Faint stars in the Ursa Minor dwarf spheroidal galaxy: implications for the low-mass stellar initial mass function at high redshift
Wyse, Rosemary F. G.; Gilmore, Gerard; Gallagher, John S., III; Hebb, Leslie; Feltzing, Sofia; Houdashelt, Mark L.; Smecker-Hane, Tammy A.
United States, United Kingdom, Sweden
Abstract
The stellar initial mass function at high redshift is an important defining property of the first stellar systems to form and may also play a role in various dark matter problems. We here determine the faint stellar luminosity function in an apparently dark-matter-dominated external galaxy in which the stars formed at high redshift.

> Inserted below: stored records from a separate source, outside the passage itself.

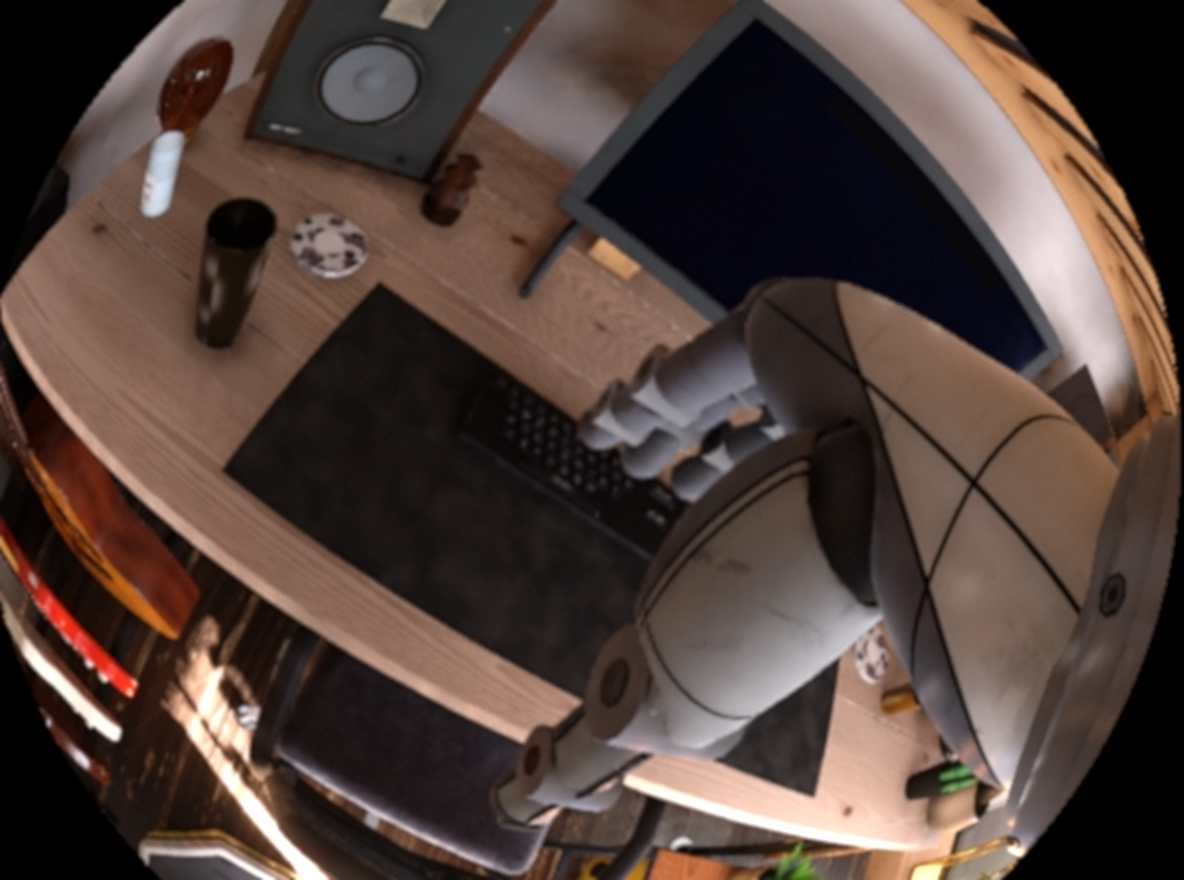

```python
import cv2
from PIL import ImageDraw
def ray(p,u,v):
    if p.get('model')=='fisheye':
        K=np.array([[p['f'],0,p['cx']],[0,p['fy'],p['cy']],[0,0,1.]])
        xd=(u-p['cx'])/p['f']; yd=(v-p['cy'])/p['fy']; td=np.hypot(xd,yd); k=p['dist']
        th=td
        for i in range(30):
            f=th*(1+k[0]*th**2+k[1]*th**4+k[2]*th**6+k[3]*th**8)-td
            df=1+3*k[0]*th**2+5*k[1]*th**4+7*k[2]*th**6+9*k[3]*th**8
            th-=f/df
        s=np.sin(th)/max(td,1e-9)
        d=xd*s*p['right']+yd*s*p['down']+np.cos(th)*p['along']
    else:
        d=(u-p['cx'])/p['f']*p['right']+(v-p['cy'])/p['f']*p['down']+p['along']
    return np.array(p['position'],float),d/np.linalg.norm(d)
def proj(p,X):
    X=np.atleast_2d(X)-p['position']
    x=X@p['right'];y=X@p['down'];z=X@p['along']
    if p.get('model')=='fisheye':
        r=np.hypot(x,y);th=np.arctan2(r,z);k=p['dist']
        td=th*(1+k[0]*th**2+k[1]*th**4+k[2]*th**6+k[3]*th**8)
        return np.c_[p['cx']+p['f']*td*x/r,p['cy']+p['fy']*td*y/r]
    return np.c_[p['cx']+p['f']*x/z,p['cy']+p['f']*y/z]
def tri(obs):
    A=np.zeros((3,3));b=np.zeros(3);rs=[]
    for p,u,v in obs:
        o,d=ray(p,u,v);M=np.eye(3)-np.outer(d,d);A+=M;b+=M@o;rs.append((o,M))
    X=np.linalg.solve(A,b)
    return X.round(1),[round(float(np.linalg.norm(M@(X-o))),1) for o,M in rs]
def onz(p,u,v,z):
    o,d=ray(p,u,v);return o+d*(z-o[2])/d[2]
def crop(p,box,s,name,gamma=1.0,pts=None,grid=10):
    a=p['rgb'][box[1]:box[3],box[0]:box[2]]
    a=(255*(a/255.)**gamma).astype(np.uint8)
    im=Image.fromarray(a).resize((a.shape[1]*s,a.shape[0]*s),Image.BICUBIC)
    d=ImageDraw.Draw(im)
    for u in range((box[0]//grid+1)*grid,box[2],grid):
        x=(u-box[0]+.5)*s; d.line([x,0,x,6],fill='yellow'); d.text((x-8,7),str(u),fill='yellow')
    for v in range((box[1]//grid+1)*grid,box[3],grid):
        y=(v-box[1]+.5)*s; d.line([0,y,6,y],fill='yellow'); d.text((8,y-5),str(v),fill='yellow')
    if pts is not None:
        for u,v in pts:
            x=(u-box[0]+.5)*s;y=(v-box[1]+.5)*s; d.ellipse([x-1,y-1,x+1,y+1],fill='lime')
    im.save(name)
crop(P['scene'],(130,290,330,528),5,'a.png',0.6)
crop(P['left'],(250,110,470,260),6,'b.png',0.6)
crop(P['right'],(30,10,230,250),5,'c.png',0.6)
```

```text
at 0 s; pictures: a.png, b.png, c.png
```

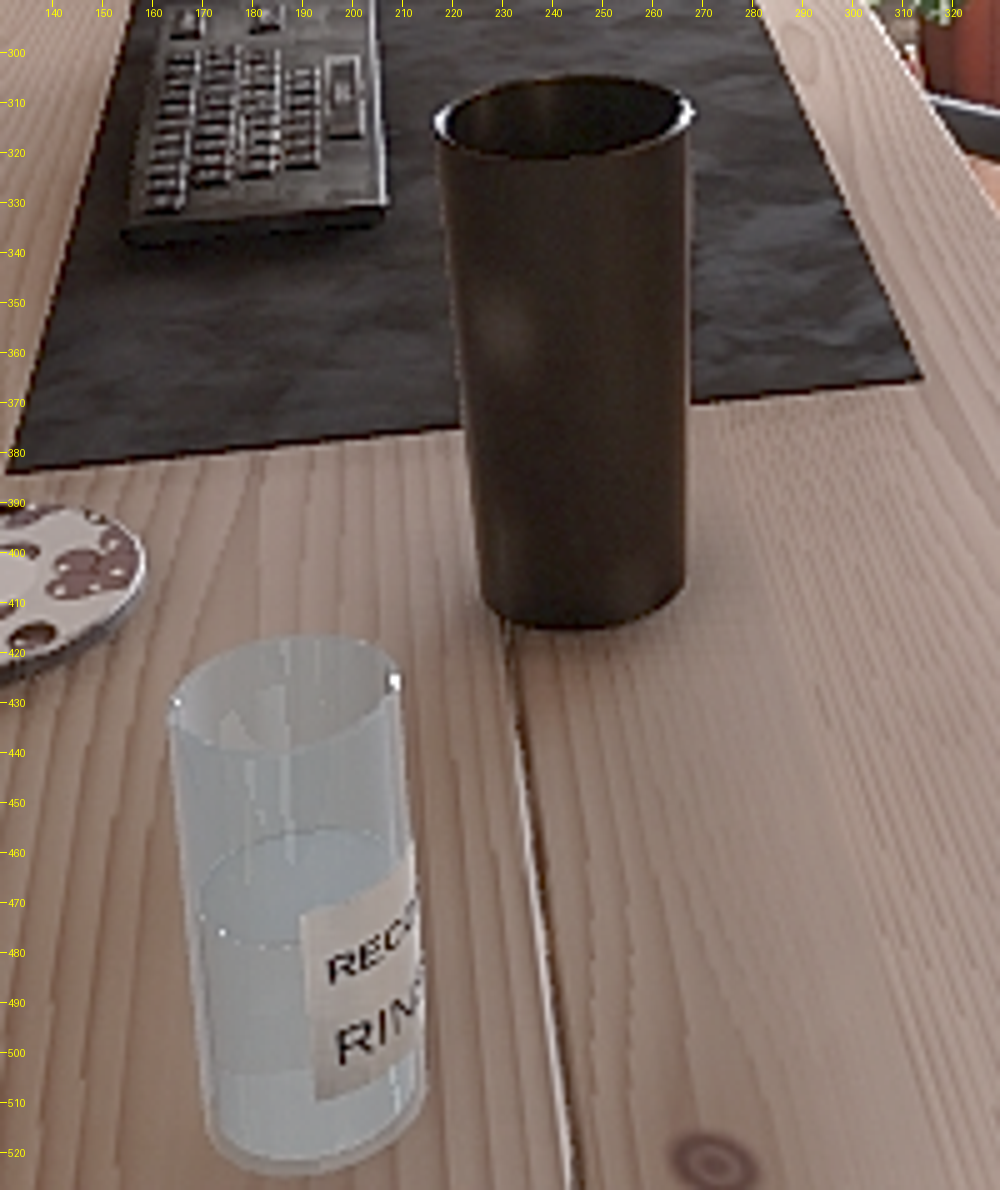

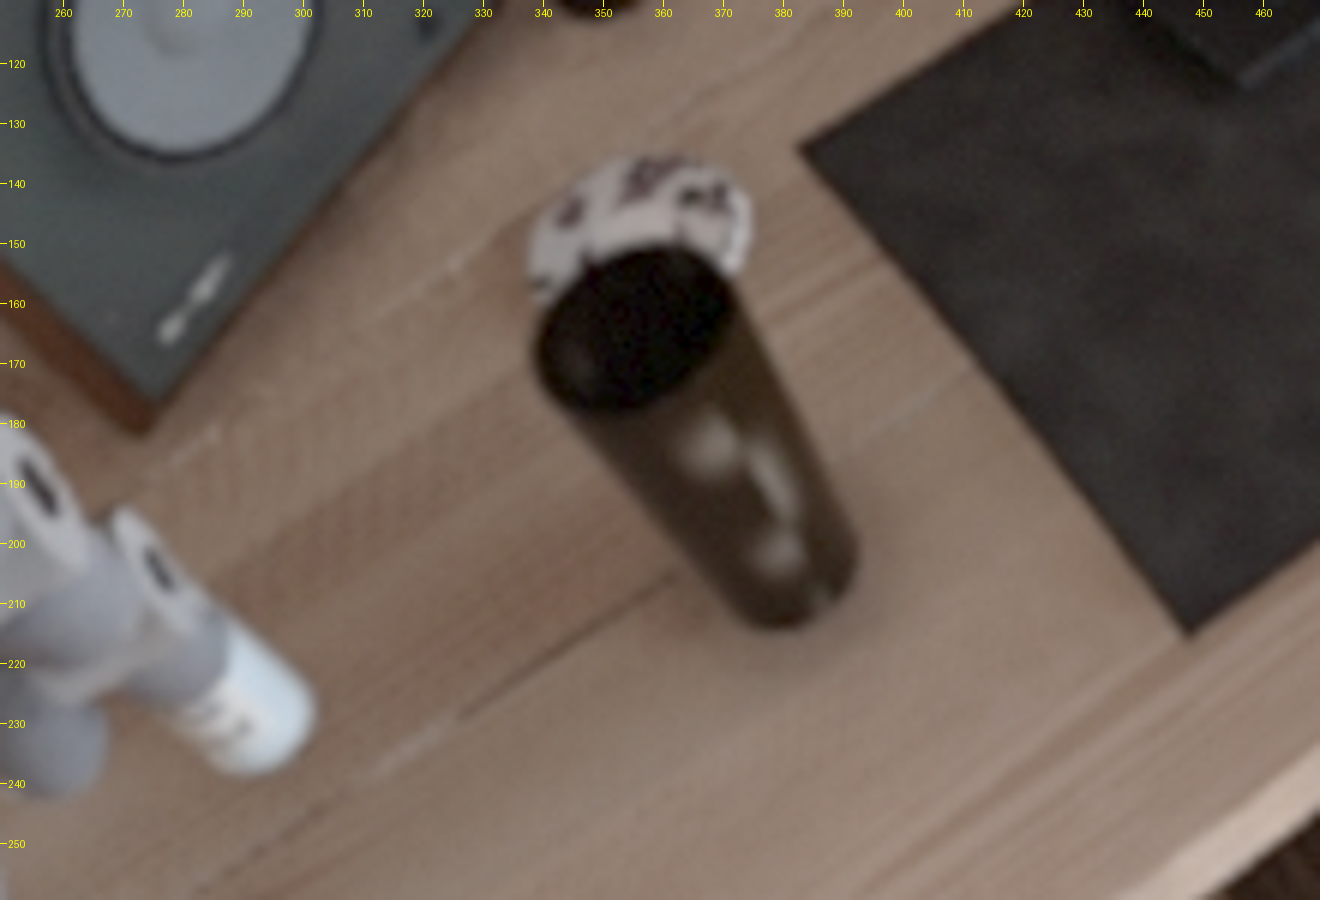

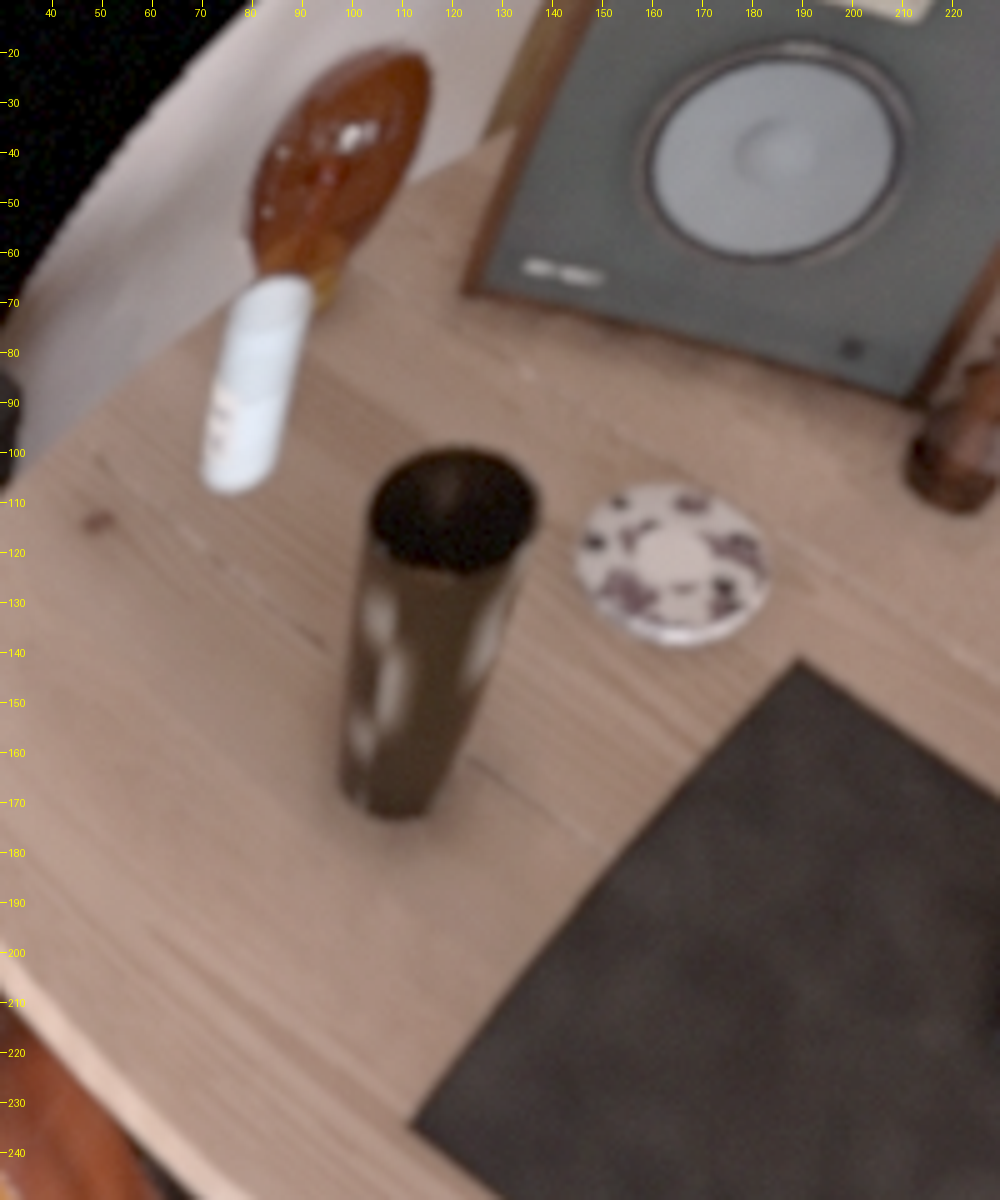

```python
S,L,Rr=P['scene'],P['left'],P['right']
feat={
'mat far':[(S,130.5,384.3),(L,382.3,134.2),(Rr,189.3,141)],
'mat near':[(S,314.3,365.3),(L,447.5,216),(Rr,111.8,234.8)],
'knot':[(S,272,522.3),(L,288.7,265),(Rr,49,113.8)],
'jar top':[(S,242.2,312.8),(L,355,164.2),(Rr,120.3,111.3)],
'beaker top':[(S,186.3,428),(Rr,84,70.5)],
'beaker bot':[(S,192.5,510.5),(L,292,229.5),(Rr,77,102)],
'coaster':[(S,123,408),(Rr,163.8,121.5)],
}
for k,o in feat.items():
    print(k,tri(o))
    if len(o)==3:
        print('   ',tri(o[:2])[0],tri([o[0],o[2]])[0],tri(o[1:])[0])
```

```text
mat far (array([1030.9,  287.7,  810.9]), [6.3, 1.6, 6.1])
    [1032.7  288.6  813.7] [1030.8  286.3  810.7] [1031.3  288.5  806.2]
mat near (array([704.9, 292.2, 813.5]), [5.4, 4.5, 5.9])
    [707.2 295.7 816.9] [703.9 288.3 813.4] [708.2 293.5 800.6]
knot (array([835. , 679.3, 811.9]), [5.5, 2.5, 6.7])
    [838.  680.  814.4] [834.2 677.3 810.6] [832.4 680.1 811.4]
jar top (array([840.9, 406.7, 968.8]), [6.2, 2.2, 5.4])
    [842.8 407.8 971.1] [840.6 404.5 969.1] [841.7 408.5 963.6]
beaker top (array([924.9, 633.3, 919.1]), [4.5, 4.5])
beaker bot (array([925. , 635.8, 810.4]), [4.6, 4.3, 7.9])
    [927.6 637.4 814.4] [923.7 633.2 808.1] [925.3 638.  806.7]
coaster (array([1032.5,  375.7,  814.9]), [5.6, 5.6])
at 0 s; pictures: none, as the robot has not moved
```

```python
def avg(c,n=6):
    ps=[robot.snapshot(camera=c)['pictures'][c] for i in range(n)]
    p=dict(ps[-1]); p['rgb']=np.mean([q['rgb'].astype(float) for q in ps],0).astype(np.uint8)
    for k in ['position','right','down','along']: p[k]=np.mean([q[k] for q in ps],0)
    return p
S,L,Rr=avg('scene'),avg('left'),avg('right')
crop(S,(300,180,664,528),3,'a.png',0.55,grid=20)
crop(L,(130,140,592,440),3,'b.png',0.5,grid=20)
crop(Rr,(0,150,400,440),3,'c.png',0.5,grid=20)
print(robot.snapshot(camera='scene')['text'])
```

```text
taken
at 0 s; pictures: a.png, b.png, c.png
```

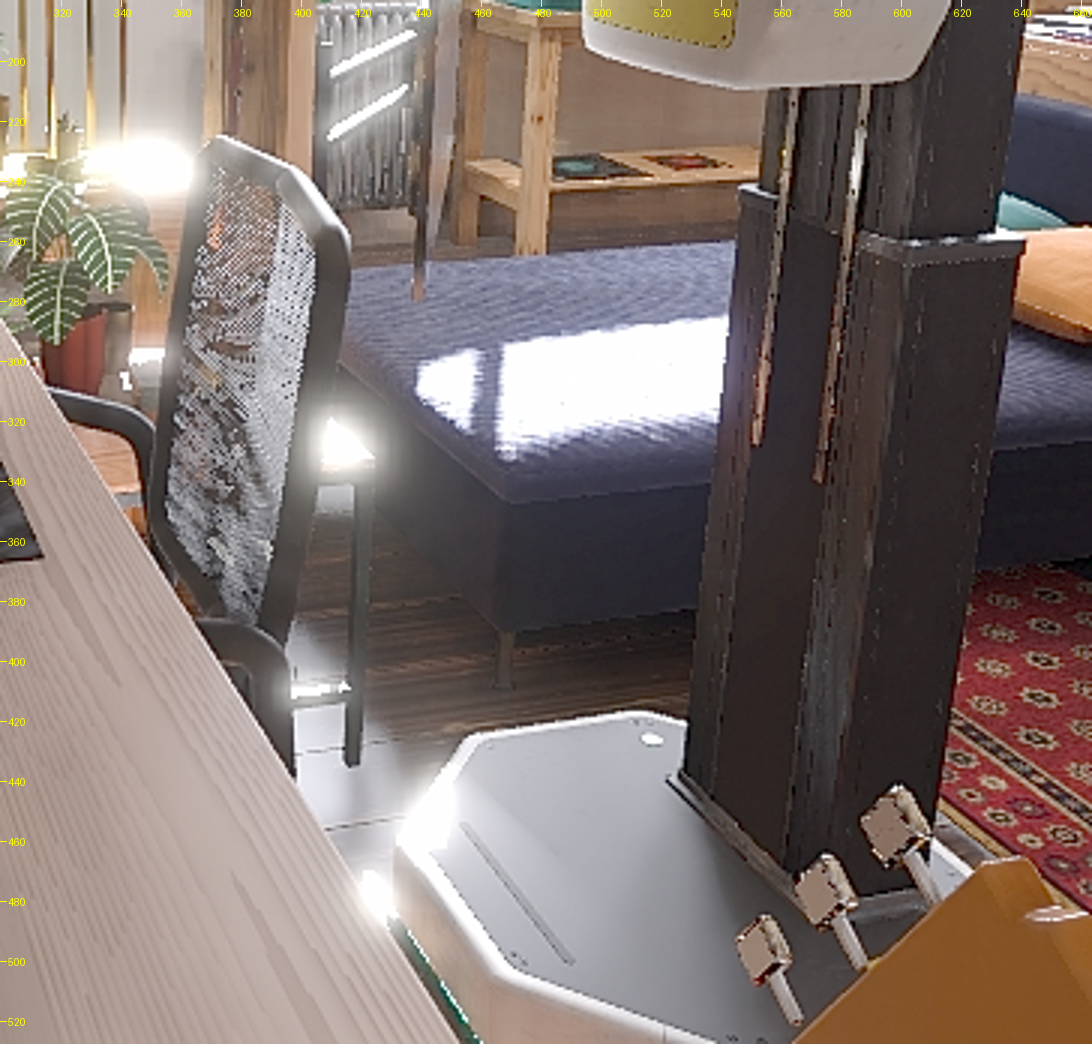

The Ursa Minor dwarf spheroidal galaxy is a system with a particularly simple stellar population—all of the stars being old and metal-poor—similar to that of a classical halo globular cluster. A direct comparison of the faint luminosity functions of the UMi dSph and of similar metallicity, old globular clusters is equivalent to a comparison of the initial mass functions and is presented here, based on deep HST WFPC2 and STIS imaging data. We find that these luminosity functions are indistinguishable, down to a luminosity corresponding to ∼0.3 M ⊙. Our results show that the low-mass stellar IMF for stars that formed at very high redshift is apparently invariant across environments as diverse as those of an extremely low-surface-brightness, dark-matter-dominated dwarf galaxy and a dark-matter-free, high-density globular cluster within the Milky Way.